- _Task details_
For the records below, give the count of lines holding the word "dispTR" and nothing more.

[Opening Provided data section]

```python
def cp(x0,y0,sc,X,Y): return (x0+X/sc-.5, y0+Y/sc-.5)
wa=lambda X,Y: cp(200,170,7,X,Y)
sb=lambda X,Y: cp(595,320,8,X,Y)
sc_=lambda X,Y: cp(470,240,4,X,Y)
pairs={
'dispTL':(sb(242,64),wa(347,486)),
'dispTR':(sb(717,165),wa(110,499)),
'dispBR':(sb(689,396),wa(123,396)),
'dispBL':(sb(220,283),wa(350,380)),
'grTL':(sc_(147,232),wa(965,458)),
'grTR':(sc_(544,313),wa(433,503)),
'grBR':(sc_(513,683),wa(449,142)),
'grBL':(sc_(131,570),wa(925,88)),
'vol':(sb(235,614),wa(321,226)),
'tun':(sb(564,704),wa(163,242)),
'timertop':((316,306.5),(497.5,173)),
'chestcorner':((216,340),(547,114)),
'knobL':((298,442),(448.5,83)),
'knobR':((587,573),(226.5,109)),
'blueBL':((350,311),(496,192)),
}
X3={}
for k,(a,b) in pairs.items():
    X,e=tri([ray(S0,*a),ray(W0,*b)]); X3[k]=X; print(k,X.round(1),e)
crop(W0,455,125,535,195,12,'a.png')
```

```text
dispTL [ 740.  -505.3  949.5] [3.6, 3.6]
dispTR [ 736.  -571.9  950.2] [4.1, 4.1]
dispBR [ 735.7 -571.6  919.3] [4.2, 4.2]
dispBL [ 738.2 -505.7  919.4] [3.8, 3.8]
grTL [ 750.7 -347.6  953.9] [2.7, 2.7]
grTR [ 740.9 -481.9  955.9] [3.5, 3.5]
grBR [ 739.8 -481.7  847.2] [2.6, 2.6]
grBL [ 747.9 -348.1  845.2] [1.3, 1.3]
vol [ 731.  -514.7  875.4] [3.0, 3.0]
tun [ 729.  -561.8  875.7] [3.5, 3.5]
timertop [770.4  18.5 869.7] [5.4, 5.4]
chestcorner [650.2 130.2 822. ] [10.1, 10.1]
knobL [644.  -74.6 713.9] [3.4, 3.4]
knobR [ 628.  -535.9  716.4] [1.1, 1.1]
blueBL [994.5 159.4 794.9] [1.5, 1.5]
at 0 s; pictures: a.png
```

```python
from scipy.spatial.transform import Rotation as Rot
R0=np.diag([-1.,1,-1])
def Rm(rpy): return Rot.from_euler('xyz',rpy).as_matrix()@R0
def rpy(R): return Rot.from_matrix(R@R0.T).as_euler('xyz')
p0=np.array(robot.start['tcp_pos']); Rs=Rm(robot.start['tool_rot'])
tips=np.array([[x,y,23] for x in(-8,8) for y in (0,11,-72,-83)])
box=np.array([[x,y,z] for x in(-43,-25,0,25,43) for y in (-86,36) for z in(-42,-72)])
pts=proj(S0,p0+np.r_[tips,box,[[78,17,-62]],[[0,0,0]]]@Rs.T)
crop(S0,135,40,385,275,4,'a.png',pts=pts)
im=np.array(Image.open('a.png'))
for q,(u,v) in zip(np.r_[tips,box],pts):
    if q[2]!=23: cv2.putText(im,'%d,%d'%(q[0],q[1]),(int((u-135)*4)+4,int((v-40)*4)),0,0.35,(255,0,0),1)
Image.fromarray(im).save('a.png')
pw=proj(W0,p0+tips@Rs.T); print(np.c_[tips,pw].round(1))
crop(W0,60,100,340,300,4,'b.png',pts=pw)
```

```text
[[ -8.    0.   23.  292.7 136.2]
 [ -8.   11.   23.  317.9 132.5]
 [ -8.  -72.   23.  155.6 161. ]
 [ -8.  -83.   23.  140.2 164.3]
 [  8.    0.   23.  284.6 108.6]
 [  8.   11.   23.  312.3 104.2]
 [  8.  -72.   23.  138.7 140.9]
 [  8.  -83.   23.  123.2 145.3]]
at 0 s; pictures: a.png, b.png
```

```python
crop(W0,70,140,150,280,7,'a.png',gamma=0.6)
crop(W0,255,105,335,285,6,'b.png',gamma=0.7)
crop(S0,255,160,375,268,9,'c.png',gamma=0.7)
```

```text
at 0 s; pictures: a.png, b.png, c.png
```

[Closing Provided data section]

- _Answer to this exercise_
2